Manages and responsible for successful delivery of large scale data structures and Pipelines and efficient Extract/Load/Transform (ETL) workflows. Acts as the data engineering team lead for large and complex projects involving multiple resources and tasks, providing individual mentoring in support of company objectives.
Designs and develops complex and large scale data structures and pipelines to organize, collect and standardize data to generate insights and addresses reporting needs. Writes complex ETL (Extract / Transform / Load) processes, designs database systems and develops tools for real-time and offline analytic processing. Develop frameworks, standards & reference material for architecture and associated products. Designs data marts and data models to support Data Science and other internal customers. Behaves as mentor to junior team members to provide technical advice. Applies knowledge of Aetna systems and products to consult and advise on additional efforts across multiple domains spanning broader enterprise. Collaborates with data science team to transform data and integrate algorithms and models into highly available, production systems. Uses in-depth knowledge on Hadoop architecture, HDFS commands and experience designing & optimizing queries to build scalable, modular, and efficient data pipelines. Uses advanced programming skills in Python, Java or any of the major languages to build robust data pipelines and dynamic systems. Integrates data from a variety of sources, assuring that they adhere to data quality and accessibility standards. Experiments with available tools and advises on new tools in order to determine optimal solution given the requirements dictated by the model/use case.
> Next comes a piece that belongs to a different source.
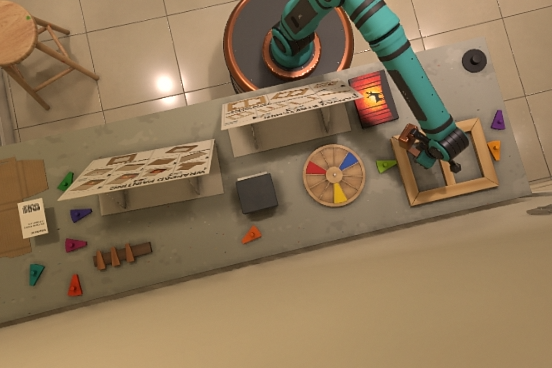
Strong collaboration and communication skills within and across teams.
Ability to communicate technical ideas and results to non-technical clients in written and verbal form.
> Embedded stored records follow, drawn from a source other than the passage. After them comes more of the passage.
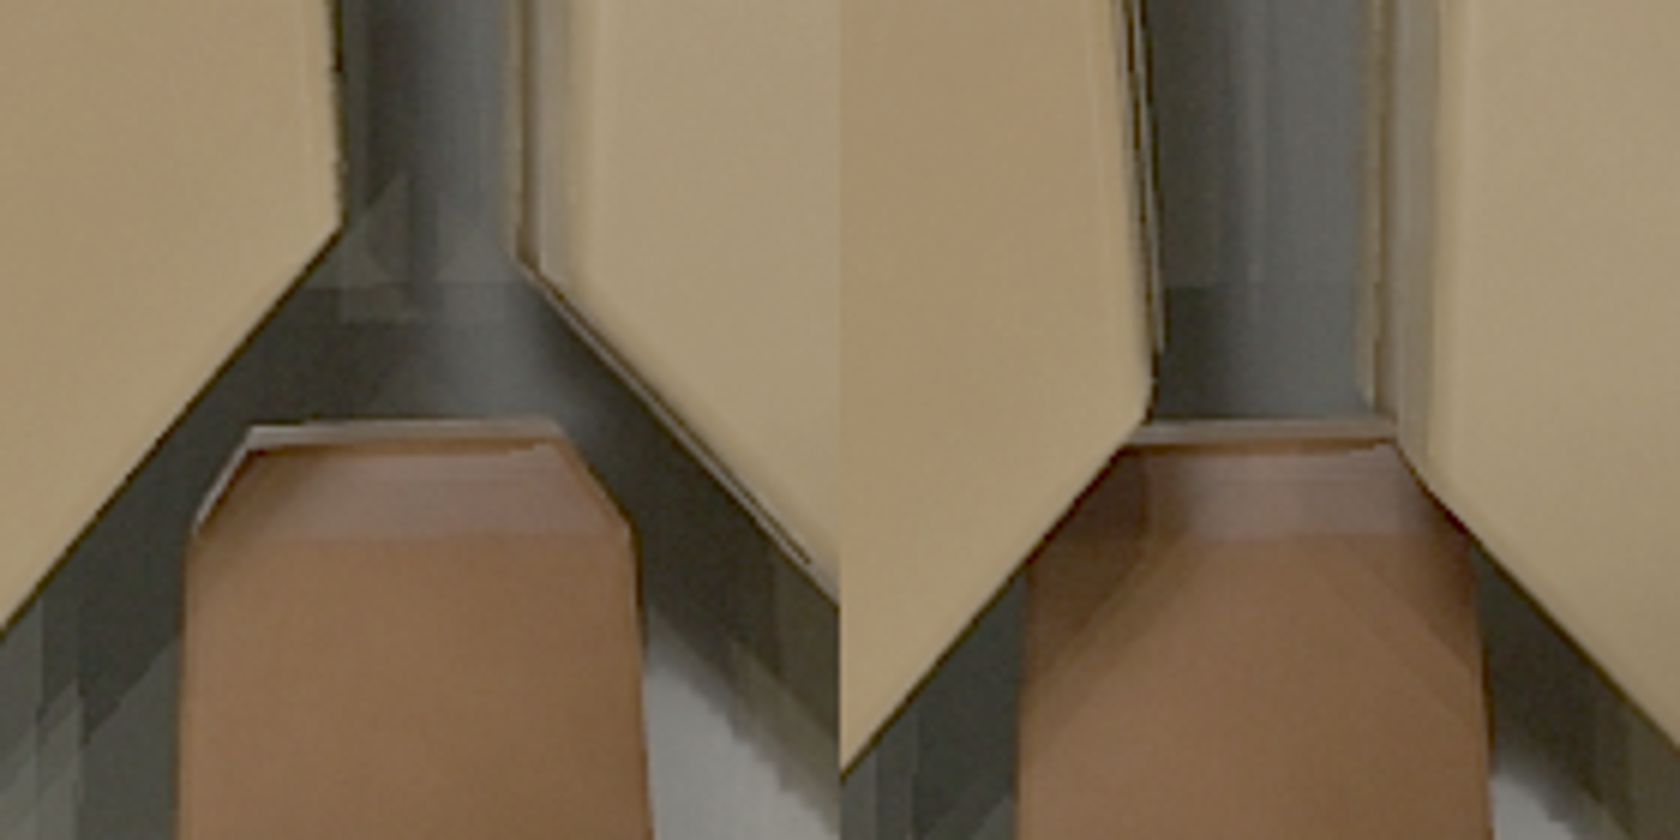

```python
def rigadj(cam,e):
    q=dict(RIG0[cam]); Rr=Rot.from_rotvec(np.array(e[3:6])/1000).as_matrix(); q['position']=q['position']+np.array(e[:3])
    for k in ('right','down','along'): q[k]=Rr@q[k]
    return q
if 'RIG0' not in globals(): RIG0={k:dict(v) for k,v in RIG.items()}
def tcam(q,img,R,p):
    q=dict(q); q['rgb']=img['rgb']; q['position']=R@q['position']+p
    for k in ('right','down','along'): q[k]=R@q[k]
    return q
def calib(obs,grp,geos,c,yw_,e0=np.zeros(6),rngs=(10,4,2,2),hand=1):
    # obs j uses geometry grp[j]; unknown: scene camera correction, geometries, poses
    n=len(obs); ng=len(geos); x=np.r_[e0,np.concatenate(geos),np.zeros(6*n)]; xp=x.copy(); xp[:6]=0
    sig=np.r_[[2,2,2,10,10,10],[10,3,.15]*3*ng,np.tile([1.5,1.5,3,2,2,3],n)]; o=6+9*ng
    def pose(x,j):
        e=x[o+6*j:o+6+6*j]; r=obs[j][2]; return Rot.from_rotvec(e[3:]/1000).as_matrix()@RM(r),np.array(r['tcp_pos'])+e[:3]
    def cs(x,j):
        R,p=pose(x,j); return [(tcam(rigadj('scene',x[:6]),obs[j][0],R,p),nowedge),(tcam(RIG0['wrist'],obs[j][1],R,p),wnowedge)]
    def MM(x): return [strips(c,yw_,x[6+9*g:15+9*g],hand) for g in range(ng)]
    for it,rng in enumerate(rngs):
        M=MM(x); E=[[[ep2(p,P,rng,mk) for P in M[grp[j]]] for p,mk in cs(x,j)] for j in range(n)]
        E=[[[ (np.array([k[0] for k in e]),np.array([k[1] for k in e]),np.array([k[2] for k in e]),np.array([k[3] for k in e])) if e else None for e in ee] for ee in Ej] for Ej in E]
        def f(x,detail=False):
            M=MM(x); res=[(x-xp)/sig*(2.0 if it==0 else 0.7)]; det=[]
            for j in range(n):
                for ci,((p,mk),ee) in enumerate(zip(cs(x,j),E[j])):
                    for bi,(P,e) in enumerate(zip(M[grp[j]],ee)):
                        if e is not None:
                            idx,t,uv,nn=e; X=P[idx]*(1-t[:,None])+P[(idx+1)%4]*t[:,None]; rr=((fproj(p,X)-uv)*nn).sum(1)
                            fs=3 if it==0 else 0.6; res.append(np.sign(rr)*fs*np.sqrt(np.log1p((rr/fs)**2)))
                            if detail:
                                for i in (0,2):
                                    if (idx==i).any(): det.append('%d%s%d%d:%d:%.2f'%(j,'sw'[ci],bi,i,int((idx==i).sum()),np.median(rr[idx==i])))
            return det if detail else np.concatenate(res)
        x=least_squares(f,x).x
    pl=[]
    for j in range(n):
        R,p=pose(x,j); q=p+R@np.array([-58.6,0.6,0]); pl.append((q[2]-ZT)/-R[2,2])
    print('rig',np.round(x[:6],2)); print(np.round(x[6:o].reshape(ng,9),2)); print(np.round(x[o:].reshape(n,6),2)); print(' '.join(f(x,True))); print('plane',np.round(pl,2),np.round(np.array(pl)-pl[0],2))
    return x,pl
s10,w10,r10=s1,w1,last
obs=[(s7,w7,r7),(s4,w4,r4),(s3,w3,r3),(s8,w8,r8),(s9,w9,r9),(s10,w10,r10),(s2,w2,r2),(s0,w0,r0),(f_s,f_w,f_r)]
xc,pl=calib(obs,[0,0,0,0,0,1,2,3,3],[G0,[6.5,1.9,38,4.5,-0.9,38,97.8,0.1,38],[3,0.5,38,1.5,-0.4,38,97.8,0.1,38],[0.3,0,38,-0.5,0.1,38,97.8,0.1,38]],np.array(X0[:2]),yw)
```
Proven ability to create innovative solutions to highly complex technical problems.
Ability to leverage multiple tools and programming languages to analyze and manipulate large data sets from disparate data sources.
Ability to understand and build complex systems and solve challenging analytical problems.
Advanced knowledge in Java, Python, Hive, Cassandra, Pig, MySQL or NoSQL or similar.
Advanced knowledge in Hadoop architecture, HDFS commands and experience designing & optimizing queries against data in the HDFS environment.
Experience building and implementing data transformation and processing solutions.
Has in-depth knowledge of large scale search applications and building high volume data pipelines.
Experience with bash shell scripts, UNIX utilities & UNIX Commands.
7 or more years of progressively complex related experience.
Masters degree or PhD preferred.
Bachelor's degree or equivalent work experience in Computer Science, Engineering, Machine Learning, or related discipline.
At CVS Health, we are joined in a common purpose: helping people on their path to better health. We are working to transform health care through innovations that make quality care more accessible, easier to use, less expensive and patient-focused. Working together and organizing around the individual, we are pioneering a new approach to total health that puts people at the heart.
We strive to promote and sustain a culture of diversity, inclusion and belonging every day. CVS Health is an equal opportunity and affirmative action employer. We do not discriminate in recruiting, hiring or promotion based on race, ethnicity, sex/gender, sexual orientation, gender identity or expression, age, disability or protected veteran status or on any other basis or characteristic prohibited by applicable federal, state, or local law. We proudly support and encourage people with military experience (active, veterans, reservists and National Guard) as well as military spouses to apply for CVS Health job opportunities.